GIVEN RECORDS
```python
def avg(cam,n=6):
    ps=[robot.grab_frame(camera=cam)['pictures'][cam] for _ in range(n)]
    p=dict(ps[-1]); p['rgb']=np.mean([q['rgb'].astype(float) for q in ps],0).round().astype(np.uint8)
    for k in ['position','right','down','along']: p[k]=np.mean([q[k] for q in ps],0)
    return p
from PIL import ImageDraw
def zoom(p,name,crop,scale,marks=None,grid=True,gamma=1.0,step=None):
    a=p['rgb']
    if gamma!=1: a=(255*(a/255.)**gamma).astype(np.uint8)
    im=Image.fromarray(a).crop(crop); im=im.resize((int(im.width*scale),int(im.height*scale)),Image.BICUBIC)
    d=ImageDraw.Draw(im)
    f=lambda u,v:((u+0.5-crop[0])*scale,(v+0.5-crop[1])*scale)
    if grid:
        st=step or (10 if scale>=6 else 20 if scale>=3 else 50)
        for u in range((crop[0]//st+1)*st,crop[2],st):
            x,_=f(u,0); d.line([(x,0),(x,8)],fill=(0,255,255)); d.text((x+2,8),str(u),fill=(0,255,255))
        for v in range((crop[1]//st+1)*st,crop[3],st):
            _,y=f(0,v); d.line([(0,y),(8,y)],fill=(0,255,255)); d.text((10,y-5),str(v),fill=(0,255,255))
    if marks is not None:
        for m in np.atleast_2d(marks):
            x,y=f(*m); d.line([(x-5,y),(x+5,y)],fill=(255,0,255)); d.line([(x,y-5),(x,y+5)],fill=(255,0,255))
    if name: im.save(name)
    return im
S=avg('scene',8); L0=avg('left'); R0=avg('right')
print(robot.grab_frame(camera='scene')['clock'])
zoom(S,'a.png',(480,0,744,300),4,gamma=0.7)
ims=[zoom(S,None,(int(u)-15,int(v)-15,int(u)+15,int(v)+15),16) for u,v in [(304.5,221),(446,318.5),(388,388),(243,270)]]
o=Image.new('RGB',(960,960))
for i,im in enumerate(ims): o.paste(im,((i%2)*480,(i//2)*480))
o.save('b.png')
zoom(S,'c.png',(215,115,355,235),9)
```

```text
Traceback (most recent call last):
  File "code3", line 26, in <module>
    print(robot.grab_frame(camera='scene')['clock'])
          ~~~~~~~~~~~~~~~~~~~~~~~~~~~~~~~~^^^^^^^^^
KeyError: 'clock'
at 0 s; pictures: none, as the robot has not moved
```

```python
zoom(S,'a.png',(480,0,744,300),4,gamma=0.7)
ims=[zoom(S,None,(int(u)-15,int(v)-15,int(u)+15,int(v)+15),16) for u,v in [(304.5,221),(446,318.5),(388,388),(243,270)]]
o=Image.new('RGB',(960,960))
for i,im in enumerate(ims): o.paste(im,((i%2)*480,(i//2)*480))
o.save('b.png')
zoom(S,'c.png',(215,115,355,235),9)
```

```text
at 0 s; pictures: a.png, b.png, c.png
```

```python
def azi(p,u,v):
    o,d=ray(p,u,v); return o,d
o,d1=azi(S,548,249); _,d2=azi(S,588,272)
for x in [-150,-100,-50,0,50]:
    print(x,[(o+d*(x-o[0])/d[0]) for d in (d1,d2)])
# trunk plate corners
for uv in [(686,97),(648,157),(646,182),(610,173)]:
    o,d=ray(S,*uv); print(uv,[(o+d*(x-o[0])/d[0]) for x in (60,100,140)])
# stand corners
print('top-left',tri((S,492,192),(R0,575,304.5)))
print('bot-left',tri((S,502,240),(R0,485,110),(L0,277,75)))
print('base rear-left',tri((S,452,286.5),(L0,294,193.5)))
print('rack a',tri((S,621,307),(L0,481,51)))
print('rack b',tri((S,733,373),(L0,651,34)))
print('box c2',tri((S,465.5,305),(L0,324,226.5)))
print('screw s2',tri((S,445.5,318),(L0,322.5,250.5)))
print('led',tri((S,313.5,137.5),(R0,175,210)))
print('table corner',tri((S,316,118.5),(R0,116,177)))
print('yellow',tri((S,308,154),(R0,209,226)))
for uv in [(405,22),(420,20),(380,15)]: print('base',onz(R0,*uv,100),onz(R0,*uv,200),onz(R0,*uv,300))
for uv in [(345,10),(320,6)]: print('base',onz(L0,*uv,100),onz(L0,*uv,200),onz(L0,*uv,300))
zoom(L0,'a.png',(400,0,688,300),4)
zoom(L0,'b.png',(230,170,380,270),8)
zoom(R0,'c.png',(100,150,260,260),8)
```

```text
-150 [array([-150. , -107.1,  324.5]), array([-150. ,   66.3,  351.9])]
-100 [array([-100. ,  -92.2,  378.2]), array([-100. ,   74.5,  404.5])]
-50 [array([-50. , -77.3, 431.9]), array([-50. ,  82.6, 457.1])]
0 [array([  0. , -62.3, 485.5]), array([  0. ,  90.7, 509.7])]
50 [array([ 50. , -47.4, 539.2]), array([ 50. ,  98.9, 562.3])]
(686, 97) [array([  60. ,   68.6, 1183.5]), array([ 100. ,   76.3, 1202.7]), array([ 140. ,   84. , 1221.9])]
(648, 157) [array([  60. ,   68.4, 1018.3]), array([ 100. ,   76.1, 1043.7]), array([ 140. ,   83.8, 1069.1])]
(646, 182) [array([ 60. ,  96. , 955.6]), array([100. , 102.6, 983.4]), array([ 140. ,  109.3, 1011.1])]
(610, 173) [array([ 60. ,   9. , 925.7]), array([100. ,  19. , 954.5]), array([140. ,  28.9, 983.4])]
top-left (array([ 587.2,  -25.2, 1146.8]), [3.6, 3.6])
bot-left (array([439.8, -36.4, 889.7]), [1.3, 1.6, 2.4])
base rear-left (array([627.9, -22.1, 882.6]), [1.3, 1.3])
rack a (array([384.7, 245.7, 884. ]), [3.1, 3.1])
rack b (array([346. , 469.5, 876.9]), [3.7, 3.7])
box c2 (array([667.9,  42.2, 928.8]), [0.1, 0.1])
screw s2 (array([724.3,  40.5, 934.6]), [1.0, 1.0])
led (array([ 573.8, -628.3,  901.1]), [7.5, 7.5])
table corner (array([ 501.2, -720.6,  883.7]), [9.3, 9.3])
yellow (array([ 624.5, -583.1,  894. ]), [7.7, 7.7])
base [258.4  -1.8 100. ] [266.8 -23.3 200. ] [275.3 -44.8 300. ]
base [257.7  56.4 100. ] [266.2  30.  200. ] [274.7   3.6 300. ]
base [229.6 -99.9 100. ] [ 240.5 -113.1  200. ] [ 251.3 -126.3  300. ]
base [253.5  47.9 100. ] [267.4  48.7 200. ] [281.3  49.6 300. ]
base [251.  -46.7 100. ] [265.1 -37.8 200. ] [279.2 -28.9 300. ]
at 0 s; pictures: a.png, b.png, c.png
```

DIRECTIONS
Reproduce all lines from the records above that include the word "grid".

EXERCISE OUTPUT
def zoom(p,name,crop,scale,marks=None,grid=True,gamma=1.0,step=None):
    if grid:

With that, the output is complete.